オルレアンの広場で繰り広げられるイルミネーションは家族連れや恋人たちに大人気

 クリスマスが近づき、フランス国内の各地で、マルシェ・ド・ノエル(クリスマス・マーケット)が始まった。12月末まで毎日開かれる。特に有名なのが、首都のパリと、東部に位置する、ドイツとの国境近くの街ストラスブールのマーケットである。
 パリの中で一番大きなマーケットは、凱旋(がいせん)門とコンコルド広場を結ぶシャンゼリゼ通りのものである。色とりどりのイルミネーションが飾られ、そこに小さなお店がたくさん並んでいる。ほかにも、パリ市内の多くの場所で、マーケットが催される。
 一方、ストラスブールは木組みの建物が立ち並ぶことで知られるとても古い街。そのおもむきで街全体がクリスマスムード一色に染まっており人気だ。マーケットの始まりは1570年と国内最古で、とても長い歴史を誇る。モミの木を使ったクリスマスツリー発祥の地でもあり、毎年多くの観光客が訪れている。
 しかし、わざわざ観光地まで行かなくとも、私が暮らすオルレアンでもクリスマス・マーケットが毎年開催されている。年々、豪華になっているようで、以前は街中の1カ所だけだったが、現在は3カ所の広場を使って、60ほどの小さなお店が並んでいる。クリスマスのデコレーション、クリスマスツリー、アクセサリー、洋服などがずらり。チーズやジャガイモを使ったフランス各地の郷土料理も並ぶ。

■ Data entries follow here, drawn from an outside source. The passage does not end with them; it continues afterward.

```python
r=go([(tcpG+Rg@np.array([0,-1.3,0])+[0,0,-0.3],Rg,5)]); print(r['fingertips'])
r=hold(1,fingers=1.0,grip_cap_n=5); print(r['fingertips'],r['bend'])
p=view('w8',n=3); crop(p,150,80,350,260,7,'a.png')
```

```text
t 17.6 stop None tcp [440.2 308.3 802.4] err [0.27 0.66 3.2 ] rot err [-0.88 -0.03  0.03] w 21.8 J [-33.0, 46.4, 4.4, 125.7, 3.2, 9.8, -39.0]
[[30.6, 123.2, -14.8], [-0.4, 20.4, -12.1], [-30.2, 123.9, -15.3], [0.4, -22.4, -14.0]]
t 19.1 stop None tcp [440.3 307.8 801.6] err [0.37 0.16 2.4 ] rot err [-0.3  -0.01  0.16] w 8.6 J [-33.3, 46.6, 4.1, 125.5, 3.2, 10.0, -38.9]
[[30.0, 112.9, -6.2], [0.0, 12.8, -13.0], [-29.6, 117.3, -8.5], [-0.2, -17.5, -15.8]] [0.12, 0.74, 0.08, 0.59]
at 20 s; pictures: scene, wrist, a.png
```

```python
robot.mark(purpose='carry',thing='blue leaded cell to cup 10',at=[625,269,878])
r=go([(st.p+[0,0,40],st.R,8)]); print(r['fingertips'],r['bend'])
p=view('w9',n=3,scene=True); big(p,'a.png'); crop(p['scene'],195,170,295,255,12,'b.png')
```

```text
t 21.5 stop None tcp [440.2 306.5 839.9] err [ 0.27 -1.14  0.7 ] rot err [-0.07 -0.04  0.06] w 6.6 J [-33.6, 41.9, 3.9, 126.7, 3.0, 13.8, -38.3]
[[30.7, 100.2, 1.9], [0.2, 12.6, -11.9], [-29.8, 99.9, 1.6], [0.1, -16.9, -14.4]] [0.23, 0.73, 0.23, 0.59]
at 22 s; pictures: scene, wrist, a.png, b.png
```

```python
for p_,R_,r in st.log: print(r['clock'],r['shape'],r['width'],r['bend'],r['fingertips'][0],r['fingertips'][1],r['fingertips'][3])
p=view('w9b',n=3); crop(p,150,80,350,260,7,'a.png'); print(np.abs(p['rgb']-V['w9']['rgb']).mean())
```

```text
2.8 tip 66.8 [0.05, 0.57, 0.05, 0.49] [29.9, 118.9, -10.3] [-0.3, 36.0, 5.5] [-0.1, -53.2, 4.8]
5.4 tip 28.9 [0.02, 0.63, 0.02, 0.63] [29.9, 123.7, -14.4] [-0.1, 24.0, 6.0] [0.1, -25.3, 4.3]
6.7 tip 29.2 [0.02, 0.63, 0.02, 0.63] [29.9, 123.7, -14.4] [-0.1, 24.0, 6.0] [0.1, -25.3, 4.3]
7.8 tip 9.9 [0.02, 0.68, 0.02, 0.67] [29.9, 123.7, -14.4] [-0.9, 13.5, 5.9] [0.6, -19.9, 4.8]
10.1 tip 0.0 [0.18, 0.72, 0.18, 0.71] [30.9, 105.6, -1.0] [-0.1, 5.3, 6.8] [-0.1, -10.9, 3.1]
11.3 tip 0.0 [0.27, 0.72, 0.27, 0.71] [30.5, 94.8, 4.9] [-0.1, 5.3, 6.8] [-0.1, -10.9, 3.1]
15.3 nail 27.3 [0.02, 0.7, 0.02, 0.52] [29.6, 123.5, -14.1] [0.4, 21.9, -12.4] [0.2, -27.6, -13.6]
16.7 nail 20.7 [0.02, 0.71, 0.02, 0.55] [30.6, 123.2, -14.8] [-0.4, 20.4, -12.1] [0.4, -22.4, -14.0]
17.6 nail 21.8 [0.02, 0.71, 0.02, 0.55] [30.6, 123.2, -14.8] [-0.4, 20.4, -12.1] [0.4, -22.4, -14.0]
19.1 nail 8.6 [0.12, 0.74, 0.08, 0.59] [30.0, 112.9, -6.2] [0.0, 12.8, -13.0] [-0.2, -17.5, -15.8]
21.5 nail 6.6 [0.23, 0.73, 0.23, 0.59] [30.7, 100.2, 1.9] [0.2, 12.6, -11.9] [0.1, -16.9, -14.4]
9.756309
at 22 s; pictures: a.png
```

 マーケット以外にも、期間限定ではあるが、移動式のジェットコースターや観覧車、スケート場が街中に設置される。その観覧車だが、ボックスが全てむき出しになっている上、回転するスピードが速い。正直寒いし、上昇したときに外がほぼ丸見えなのでとても怖い。一緒に乗った子どもが興奮して立ち上がろうとするのだが、気を付けないと落ちそうになるほどだ。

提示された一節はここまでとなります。